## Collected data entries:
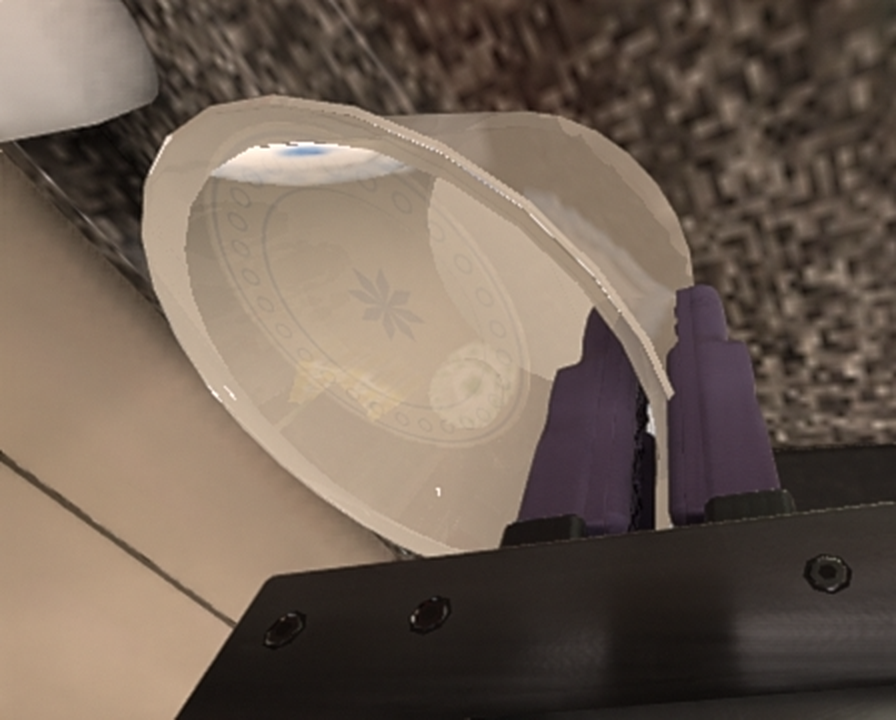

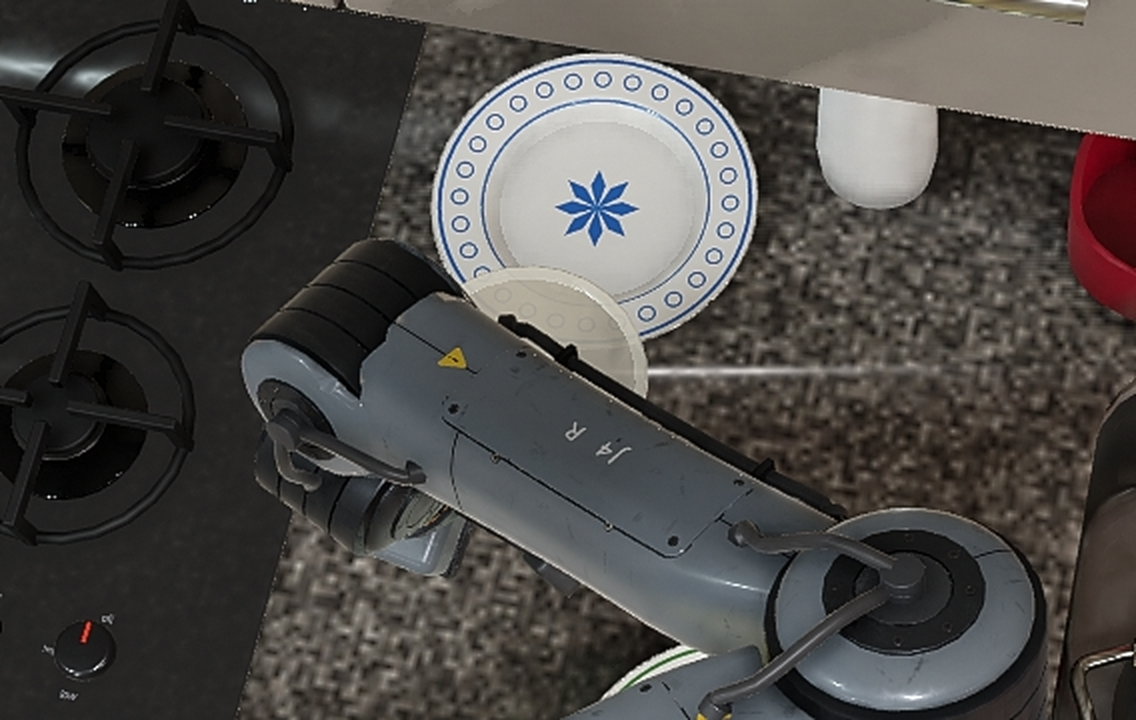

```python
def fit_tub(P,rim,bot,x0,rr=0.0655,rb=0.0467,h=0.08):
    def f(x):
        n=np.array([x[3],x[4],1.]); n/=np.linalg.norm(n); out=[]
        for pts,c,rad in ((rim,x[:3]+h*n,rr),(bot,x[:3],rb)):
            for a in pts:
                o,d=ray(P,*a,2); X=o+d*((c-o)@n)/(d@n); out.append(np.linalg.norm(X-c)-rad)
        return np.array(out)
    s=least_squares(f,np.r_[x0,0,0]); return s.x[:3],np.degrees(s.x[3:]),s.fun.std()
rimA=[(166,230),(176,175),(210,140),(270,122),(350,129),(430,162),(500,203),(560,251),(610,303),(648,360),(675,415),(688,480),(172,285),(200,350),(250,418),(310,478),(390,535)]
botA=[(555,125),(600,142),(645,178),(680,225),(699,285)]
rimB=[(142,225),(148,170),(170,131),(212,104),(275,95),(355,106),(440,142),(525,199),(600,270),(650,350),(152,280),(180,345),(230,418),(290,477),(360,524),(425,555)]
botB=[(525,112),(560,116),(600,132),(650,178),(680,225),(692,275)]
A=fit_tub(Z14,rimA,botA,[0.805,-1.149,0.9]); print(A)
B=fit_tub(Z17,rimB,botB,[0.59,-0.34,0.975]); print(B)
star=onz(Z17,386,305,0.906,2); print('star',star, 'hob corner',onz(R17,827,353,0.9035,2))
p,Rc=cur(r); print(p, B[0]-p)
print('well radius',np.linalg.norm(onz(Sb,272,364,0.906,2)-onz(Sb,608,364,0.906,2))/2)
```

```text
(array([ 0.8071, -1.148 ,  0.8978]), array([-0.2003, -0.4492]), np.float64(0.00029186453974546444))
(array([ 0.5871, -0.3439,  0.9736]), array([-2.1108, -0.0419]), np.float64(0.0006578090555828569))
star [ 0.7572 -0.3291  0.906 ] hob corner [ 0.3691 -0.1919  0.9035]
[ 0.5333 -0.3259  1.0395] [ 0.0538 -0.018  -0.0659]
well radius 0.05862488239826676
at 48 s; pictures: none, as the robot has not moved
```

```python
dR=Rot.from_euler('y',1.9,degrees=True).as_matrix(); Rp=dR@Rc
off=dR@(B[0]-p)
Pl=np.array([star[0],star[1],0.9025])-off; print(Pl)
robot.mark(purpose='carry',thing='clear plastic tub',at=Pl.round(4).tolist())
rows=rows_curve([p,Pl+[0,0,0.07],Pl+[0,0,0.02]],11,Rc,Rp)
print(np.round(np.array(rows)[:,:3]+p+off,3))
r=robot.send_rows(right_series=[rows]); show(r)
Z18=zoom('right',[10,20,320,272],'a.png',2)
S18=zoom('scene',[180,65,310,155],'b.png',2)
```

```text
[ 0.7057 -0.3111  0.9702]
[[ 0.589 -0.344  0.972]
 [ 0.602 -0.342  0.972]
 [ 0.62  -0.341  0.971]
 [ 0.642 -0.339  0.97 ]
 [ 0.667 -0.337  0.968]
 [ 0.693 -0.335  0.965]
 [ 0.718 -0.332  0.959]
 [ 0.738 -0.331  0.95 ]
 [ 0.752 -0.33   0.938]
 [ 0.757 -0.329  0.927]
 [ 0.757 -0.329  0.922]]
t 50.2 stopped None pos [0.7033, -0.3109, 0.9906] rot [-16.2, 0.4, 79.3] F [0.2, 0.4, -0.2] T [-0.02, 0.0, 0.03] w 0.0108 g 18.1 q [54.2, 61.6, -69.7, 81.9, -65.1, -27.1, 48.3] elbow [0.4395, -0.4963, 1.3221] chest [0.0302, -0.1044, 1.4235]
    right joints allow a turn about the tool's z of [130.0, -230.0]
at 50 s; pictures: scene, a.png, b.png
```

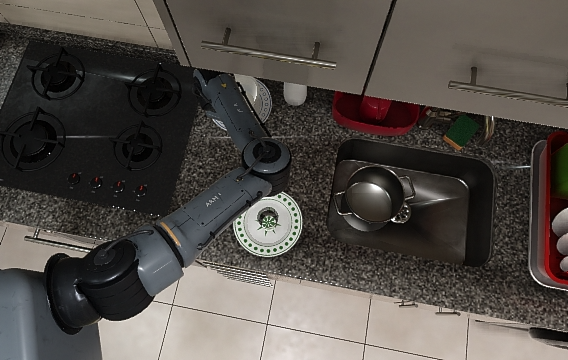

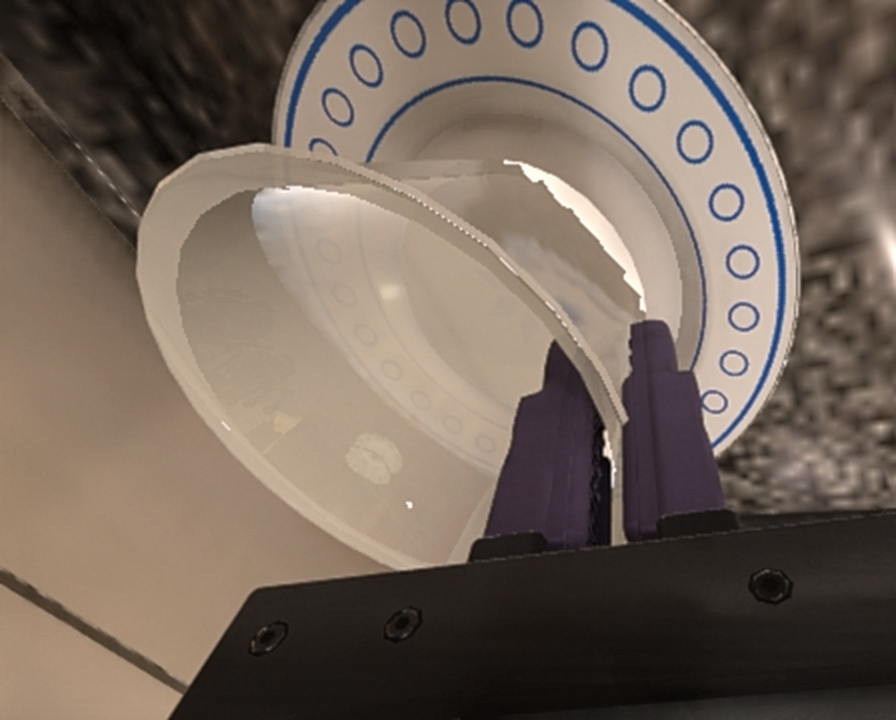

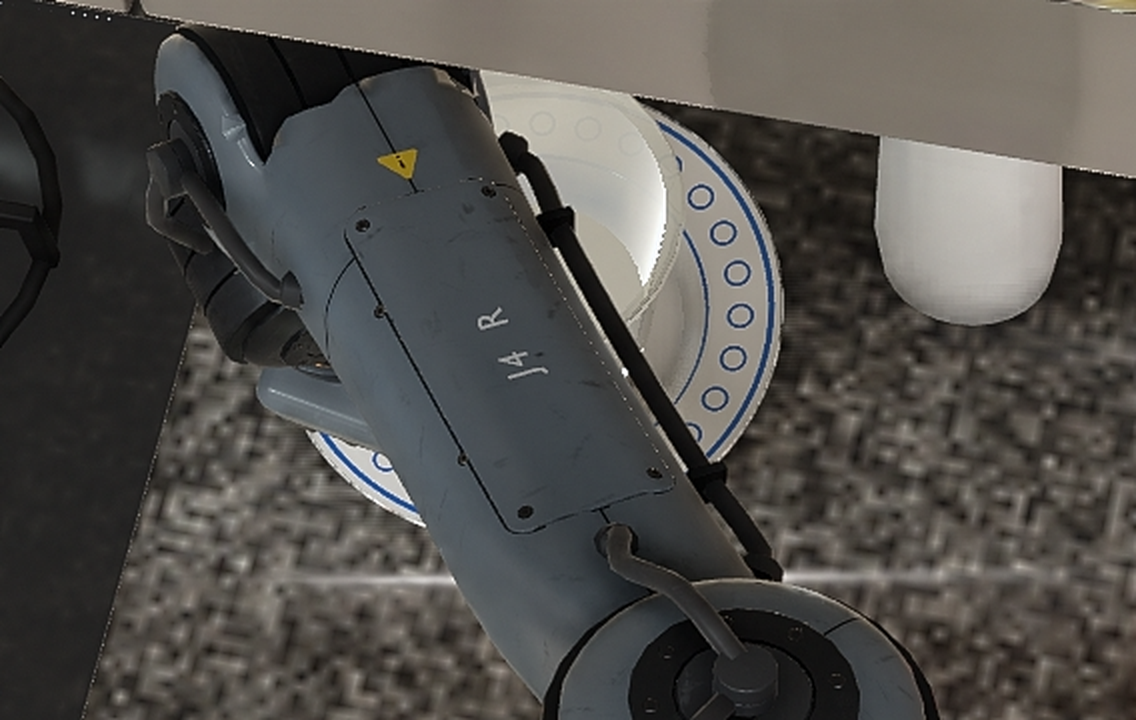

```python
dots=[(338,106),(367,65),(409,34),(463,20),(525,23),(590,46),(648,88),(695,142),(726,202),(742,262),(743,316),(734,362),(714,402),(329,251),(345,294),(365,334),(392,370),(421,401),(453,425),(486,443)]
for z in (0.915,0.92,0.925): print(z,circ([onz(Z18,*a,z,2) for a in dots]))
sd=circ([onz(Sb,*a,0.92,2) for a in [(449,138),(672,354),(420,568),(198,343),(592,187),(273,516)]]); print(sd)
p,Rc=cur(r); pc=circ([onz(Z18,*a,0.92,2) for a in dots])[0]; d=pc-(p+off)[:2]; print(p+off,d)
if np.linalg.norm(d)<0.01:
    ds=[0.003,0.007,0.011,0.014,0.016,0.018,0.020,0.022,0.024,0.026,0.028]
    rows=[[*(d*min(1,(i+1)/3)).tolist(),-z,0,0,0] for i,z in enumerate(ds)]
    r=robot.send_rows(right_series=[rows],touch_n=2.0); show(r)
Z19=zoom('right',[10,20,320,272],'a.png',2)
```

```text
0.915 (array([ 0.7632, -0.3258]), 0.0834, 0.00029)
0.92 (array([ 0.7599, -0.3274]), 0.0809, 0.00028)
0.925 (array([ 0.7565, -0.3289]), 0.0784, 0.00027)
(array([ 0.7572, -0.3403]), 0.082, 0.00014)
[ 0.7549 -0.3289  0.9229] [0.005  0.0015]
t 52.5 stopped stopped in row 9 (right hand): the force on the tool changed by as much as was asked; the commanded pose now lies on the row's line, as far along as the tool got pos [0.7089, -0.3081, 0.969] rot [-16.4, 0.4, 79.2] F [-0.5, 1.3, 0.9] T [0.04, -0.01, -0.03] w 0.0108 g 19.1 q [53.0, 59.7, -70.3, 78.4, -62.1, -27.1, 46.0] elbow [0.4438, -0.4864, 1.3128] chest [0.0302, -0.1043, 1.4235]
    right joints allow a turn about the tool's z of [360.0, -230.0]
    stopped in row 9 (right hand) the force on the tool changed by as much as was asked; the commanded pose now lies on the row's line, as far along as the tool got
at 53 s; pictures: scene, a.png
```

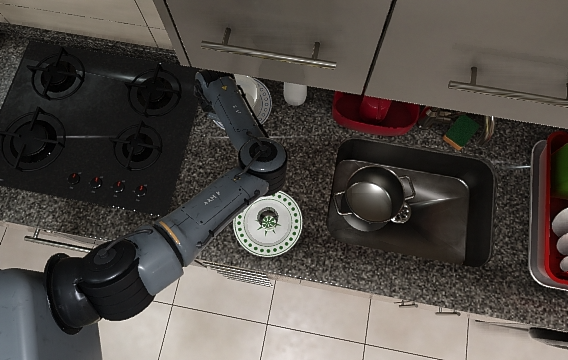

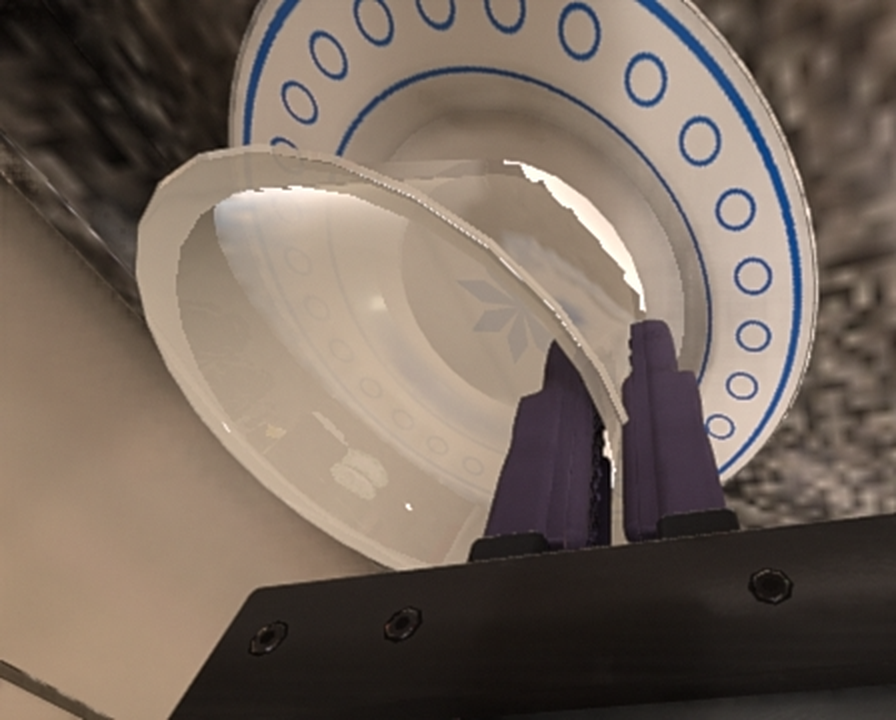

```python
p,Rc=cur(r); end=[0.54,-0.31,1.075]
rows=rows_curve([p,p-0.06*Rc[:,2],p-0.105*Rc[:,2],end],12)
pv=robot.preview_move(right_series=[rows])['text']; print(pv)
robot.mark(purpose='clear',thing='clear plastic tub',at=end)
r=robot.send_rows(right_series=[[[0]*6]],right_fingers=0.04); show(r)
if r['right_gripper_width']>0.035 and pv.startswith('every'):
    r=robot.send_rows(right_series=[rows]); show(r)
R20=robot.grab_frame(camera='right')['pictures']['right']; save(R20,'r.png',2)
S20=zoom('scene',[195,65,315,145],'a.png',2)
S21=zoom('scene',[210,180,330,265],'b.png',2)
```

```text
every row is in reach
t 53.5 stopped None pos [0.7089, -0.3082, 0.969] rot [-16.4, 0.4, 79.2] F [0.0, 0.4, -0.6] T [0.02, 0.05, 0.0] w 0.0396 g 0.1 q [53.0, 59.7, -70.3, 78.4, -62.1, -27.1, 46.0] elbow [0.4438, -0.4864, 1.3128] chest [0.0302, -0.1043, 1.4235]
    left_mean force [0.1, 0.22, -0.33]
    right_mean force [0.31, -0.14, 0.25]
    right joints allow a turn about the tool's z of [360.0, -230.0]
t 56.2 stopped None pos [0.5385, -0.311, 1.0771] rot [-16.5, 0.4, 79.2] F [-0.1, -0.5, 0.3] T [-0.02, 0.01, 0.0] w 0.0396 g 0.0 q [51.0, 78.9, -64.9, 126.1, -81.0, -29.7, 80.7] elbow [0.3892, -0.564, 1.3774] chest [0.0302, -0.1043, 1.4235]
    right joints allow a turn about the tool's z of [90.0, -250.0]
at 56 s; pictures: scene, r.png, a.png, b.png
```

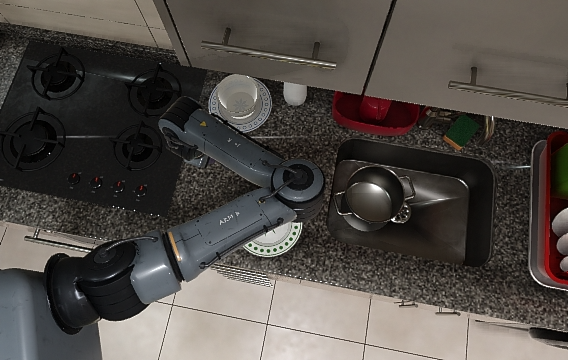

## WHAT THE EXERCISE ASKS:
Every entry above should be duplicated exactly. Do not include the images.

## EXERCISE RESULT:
```python
def fit_tub(P,rim,bot,x0,rr=0.0655,rb=0.0467,h=0.08):
    def f(x):
        n=np.array([x[3],x[4],1.]); n/=np.linalg.norm(n); out=[]
        for pts,c,rad in ((rim,x[:3]+h*n,rr),(bot,x[:3],rb)):
            for a in pts:
                o,d=ray(P,*a,2); X=o+d*((c-o)@n)/(d@n); out.append(np.linalg.norm(X-c)-rad)
        return np.array(out)
    s=least_squares(f,np.r_[x0,0,0]); return s.x[:3],np.degrees(s.x[3:]),s.fun.std()
rimA=[(166,230),(176,175),(210,140),(270,122),(350,129),(430,162),(500,203),(560,251),(610,303),(648,360),(675,415),(688,480),(172,285),(200,350),(250,418),(310,478),(390,535)]
botA=[(555,125),(600,142),(645,178),(680,225),(699,285)]
rimB=[(142,225),(148,170),(170,131),(212,104),(275,95),(355,106),(440,142),(525,199),(600,270),(650,350),(152,280),(180,345),(230,418),(290,477),(360,524),(425,555)]
botB=[(525,112),(560,116),(600,132),(650,178),(680,225),(692,275)]
A=fit_tub(Z14,rimA,botA,[0.805,-1.149,0.9]); print(A)
B=fit_tub(Z17,rimB,botB,[0.59,-0.34,0.975]); print(B)
star=onz(Z17,386,305,0.906,2); print('star',star, 'hob corner',onz(R17,827,353,0.9035,2))
p,Rc=cur(r); print(p, B[0]-p)
print('well radius',np.linalg.norm(onz(Sb,272,364,0.906,2)-onz(Sb,608,364,0.906,2))/2)
```

```text
(array([ 0.8071, -1.148 ,  0.8978]), array([-0.2003, -0.4492]), np.float64(0.00029186453974546444))
(array([ 0.5871, -0.3439,  0.9736]), array([-2.1108, -0.0419]), np.float64(0.0006578090555828569))
star [ 0.7572 -0.3291  0.906 ] hob corner [ 0.3691 -0.1919  0.9035]
[ 0.5333 -0.3259  1.0395] [ 0.0538 -0.018  -0.0659]
well radius 0.05862488239826676
at 48 s; pictures: none, as the robot has not moved
```

```python
dR=Rot.from_euler('y',1.9,degrees=True).as_matrix(); Rp=dR@Rc
off=dR@(B[0]-p)
Pl=np.array([star[0],star[1],0.9025])-off; print(Pl)
robot.mark(purpose='carry',thing='clear plastic tub',at=Pl.round(4).tolist())
rows=rows_curve([p,Pl+[0,0,0.07],Pl+[0,0,0.02]],11,Rc,Rp)
print(np.round(np.array(rows)[:,:3]+p+off,3))
r=robot.send_rows(right_series=[rows]); show(r)
Z18=zoom('right',[10,20,320,272],'a.png',2)
S18=zoom('scene',[180,65,310,155],'b.png',2)
```

```text
[ 0.7057 -0.3111  0.9702]
[[ 0.589 -0.344  0.972]
 [ 0.602 -0.342  0.972]
 [ 0.62  -0.341  0.971]
 [ 0.642 -0.339  0.97 ]
 [ 0.667 -0.337  0.968]
 [ 0.693 -0.335  0.965]
 [ 0.718 -0.332  0.959]
 [ 0.738 -0.331  0.95 ]
 [ 0.752 -0.33   0.938]
 [ 0.757 -0.329  0.927]
 [ 0.757 -0.329  0.922]]
t 50.2 stopped None pos [0.7033, -0.3109, 0.9906] rot [-16.2, 0.4, 79.3] F [0.2, 0.4, -0.2] T [-0.02, 0.0, 0.03] w 0.0108 g 18.1 q [54.2, 61.6, -69.7, 81.9, -65.1, -27.1, 48.3] elbow [0.4395, -0.4963, 1.3221] chest [0.0302, -0.1044, 1.4235]
    right joints allow a turn about the tool's z of [130.0, -230.0]
at 50 s; pictures: scene, a.png, b.png
```




```python
dots=[(338,106),(367,65),(409,34),(463,20),(525,23),(590,46),(648,88),(695,142),(726,202),(742,262),(743,316),(734,362),(714,402),(329,251),(345,294),(365,334),(392,370),(421,401),(453,425),(486,443)]
for z in (0.915,0.92,0.925): print(z,circ([onz(Z18,*a,z,2) for a in dots]))
sd=circ([onz(Sb,*a,0.92,2) for a in [(449,138),(672,354),(420,568),(198,343),(592,187),(273,516)]]); print(sd)
p,Rc=cur(r); pc=circ([onz(Z18,*a,0.92,2) for a in dots])[0]; d=pc-(p+off)[:2]; print(p+off,d)
if np.linalg.norm(d)<0.01:
    ds=[0.003,0.007,0.011,0.014,0.016,0.018,0.020,0.022,0.024,0.026,0.028]
    rows=[[*(d*min(1,(i+1)/3)).tolist(),-z,0,0,0] for i,z in enumerate(ds)]
    r=robot.send_rows(right_series=[rows],touch_n=2.0); show(r)
Z19=zoom('right',[10,20,320,272],'a.png',2)
```

```text
0.915 (array([ 0.7632, -0.3258]), 0.0834, 0.00029)
0.92 (array([ 0.7599, -0.3274]), 0.0809, 0.00028)
0.925 (array([ 0.7565, -0.3289]), 0.0784, 0.00027)
(array([ 0.7572, -0.3403]), 0.082, 0.00014)
[ 0.7549 -0.3289  0.9229] [0.005  0.0015]
t 52.5 stopped stopped in row 9 (right hand): the force on the tool changed by as much as was asked; the commanded pose now lies on the row's line, as far along as the tool got pos [0.7089, -0.3081, 0.969] rot [-16.4, 0.4, 79.2] F [-0.5, 1.3, 0.9] T [0.04, -0.01, -0.03] w 0.0108 g 19.1 q [53.0, 59.7, -70.3, 78.4, -62.1, -27.1, 46.0] elbow [0.4438, -0.4864, 1.3128] chest [0.0302, -0.1043, 1.4235]
    right joints allow a turn about the tool's z of [360.0, -230.0]
    stopped in row 9 (right hand) the force on the tool changed by as much as was asked; the commanded pose now lies on the row's line, as far along as the tool got
at 53 s; pictures: scene, a.png
```



```python
p,Rc=cur(r); end=[0.54,-0.31,1.075]
rows=rows_curve([p,p-0.06*Rc[:,2],p-0.105*Rc[:,2],end],12)
pv=robot.preview_move(right_series=[rows])['text']; print(pv)
robot.mark(purpose='clear',thing='clear plastic tub',at=end)
r=robot.send_rows(right_series=[[[0]*6]],right_fingers=0.04); show(r)
if r['right_gripper_width']>0.035 and pv.startswith('every'):
    r=robot.send_rows(right_series=[rows]); show(r)
R20=robot.grab_frame(camera='right')['pictures']['right']; save(R20,'r.png',2)
S20=zoom('scene',[195,65,315,145],'a.png',2)
S21=zoom('scene',[210,180,330,265],'b.png',2)
```

```text
every row is in reach
t 53.5 stopped None pos [0.7089, -0.3082, 0.969] rot [-16.4, 0.4, 79.2] F [0.0, 0.4, -0.6] T [0.02, 0.05, 0.0] w 0.0396 g 0.1 q [53.0, 59.7, -70.3, 78.4, -62.1, -27.1, 46.0] elbow [0.4438, -0.4864, 1.3128] chest [0.0302, -0.1043, 1.4235]
    left_mean force [0.1, 0.22, -0.33]
    right_mean force [0.31, -0.14, 0.25]
    right joints allow a turn about the tool's z of [360.0, -230.0]
t 56.2 stopped None pos [0.5385, -0.311, 1.0771] rot [-16.5, 0.4, 79.2] F [-0.1, -0.5, 0.3] T [-0.02, 0.01, 0.0] w 0.0396 g 0.0 q [51.0, 78.9, -64.9, 126.1, -81.0, -29.7, 80.7] elbow [0.3892, -0.564, 1.3774] chest [0.0302, -0.1043, 1.4235]
    right joints allow a turn about the tool's z of [90.0, -250.0]
at 56 s; pictures: scene, r.png, a.png, b.png
```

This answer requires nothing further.